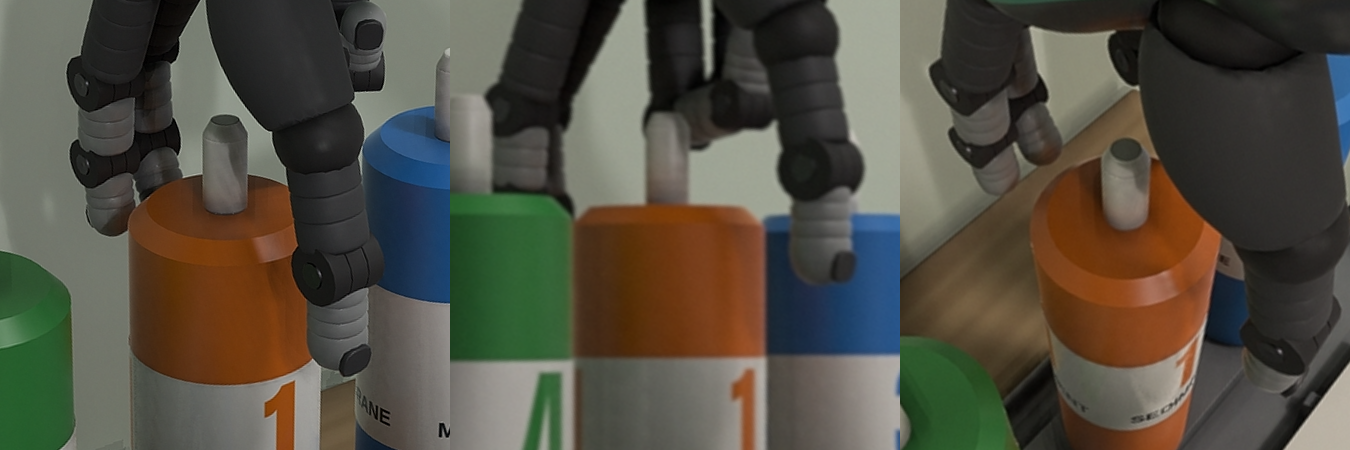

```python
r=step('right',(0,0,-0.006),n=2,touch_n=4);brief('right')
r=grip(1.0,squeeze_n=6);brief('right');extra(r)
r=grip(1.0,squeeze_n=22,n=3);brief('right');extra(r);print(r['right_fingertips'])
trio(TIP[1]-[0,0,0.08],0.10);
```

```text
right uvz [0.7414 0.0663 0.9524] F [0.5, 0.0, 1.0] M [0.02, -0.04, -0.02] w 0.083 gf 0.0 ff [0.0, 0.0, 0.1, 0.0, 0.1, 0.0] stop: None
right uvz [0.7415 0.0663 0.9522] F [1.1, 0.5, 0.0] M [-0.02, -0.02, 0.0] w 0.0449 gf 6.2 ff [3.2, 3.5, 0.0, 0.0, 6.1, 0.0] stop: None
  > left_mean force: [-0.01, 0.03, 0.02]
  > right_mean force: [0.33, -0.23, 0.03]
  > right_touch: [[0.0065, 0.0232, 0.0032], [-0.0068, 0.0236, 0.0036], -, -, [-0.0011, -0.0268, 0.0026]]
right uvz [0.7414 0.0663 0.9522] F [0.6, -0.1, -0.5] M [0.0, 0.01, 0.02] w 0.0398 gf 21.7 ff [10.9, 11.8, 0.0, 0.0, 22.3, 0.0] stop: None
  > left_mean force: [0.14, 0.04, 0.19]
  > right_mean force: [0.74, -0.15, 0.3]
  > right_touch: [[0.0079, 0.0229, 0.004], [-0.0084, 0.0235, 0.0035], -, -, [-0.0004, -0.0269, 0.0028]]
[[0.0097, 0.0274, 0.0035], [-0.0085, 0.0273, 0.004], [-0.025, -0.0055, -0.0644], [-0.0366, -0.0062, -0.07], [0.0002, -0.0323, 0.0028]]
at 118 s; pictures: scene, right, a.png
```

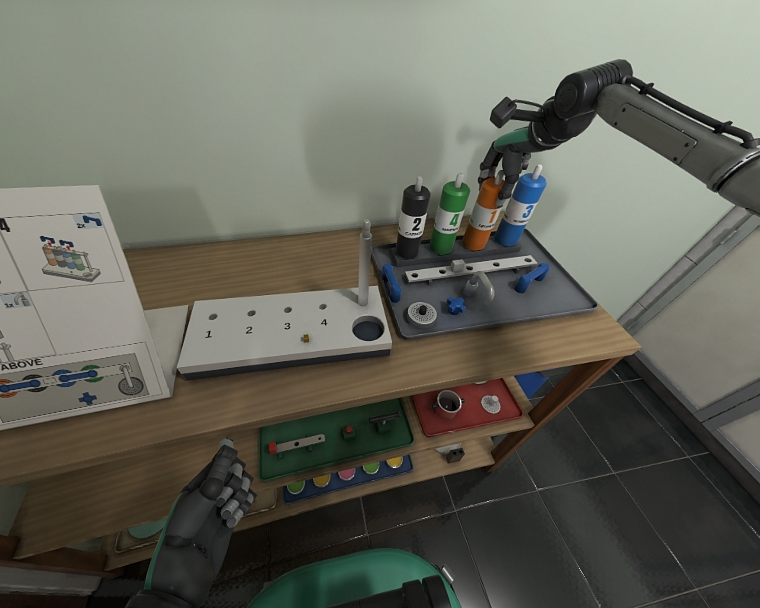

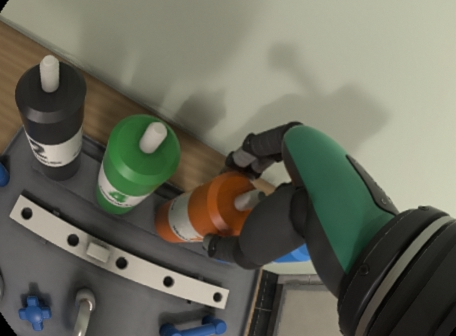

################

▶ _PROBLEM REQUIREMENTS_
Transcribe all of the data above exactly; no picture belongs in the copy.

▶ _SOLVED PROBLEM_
```python
r=step('right',(0,0,-0.006),n=2,touch_n=4);brief('right')
r=grip(1.0,squeeze_n=6);brief('right');extra(r)
r=grip(1.0,squeeze_n=22,n=3);brief('right');extra(r);print(r['right_fingertips'])
trio(TIP[1]-[0,0,0.08],0.10);
```

```text
right uvz [0.7414 0.0663 0.9524] F [0.5, 0.0, 1.0] M [0.02, -0.04, -0.02] w 0.083 gf 0.0 ff [0.0, 0.0, 0.1, 0.0, 0.1, 0.0] stop: None
right uvz [0.7415 0.0663 0.9522] F [1.1, 0.5, 0.0] M [-0.02, -0.02, 0.0] w 0.0449 gf 6.2 ff [3.2, 3.5, 0.0, 0.0, 6.1, 0.0] stop: None
  > left_mean force: [-0.01, 0.03, 0.02]
  > right_mean force: [0.33, -0.23, 0.03]
  > right_touch: [[0.0065, 0.0232, 0.0032], [-0.0068, 0.0236, 0.0036], -, -, [-0.0011, -0.0268, 0.0026]]
right uvz [0.7414 0.0663 0.9522] F [0.6, -0.1, -0.5] M [0.0, 0.01, 0.02] w 0.0398 gf 21.7 ff [10.9, 11.8, 0.0, 0.0, 22.3, 0.0] stop: None
  > left_mean force: [0.14, 0.04, 0.19]
  > right_mean force: [0.74, -0.15, 0.3]
  > right_touch: [[0.0079, 0.0229, 0.004], [-0.0084, 0.0235, 0.0035], -, -, [-0.0004, -0.0269, 0.0028]]
[[0.0097, 0.0274, 0.0035], [-0.0085, 0.0273, 0.004], [-0.025, -0.0055, -0.0644], [-0.0366, -0.0062, -0.07], [0.0002, -0.0323, 0.0028]]
at 118 s; pictures: scene, right, a.png
```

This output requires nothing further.